In at least
one case, though, Becker himself is a bit too dismissive of a philosophical
line of argument. Becker discusses how
the notion of a multiverse has been
defended by many physicists on the basis of several independent considerations,
viz. Hugh Everett’s “many worlds” interpretation of quantum mechanics, inflationary
cosmology, and string theory.

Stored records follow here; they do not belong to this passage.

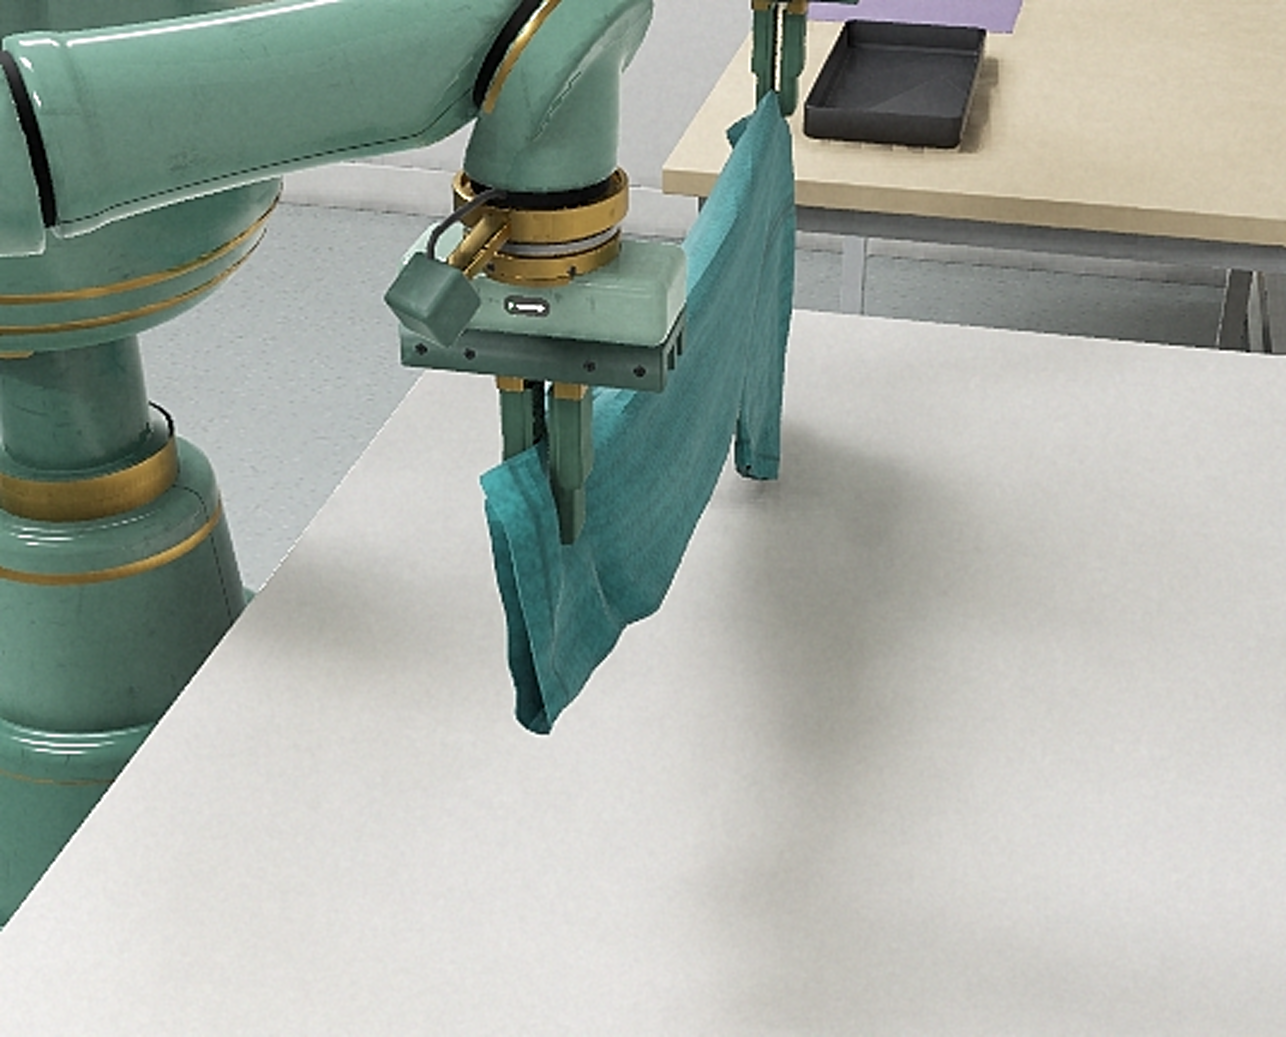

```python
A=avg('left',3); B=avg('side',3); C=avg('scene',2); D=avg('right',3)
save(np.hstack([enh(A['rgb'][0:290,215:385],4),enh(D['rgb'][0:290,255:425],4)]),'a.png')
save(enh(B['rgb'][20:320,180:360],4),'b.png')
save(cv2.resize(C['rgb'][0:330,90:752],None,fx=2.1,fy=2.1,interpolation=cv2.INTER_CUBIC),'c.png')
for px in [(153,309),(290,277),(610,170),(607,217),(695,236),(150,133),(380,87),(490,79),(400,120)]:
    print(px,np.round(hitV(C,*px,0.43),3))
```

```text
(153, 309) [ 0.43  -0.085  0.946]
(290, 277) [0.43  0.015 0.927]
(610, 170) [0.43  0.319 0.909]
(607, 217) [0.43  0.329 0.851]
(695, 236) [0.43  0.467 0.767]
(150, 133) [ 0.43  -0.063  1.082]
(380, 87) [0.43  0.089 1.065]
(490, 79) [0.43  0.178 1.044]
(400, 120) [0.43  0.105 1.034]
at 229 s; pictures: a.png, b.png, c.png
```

One
objection raised against the notion in any of these versions is that it is unfalsifiable– that is to say, that it
generates no predictions that could in principle be proven false by observation
and experiment, in which case it is empirically untestable.
Becker
rightly notes that falsifiability, a theme made famous by Karl Popper, is not
as straightforward a matter as popular presentations often suppose. For one thing, a scientific theory is never
tested in isolation, because it never generates predictions in isolation. Rather, its predictions follow from the
theory only together with various
further assumptions of a theoretical or empirical kind.
For example,
suppose researchers working for a soap company want to determine whether the
chemical ingredients in a new product they are developing really will, as they
suppose, kill certain kinds of bacteria.
They put samples of the bacteria on a slide, apply the soap, and see
what happens. If the bacteria are not
destroyed, has the theory been falsified?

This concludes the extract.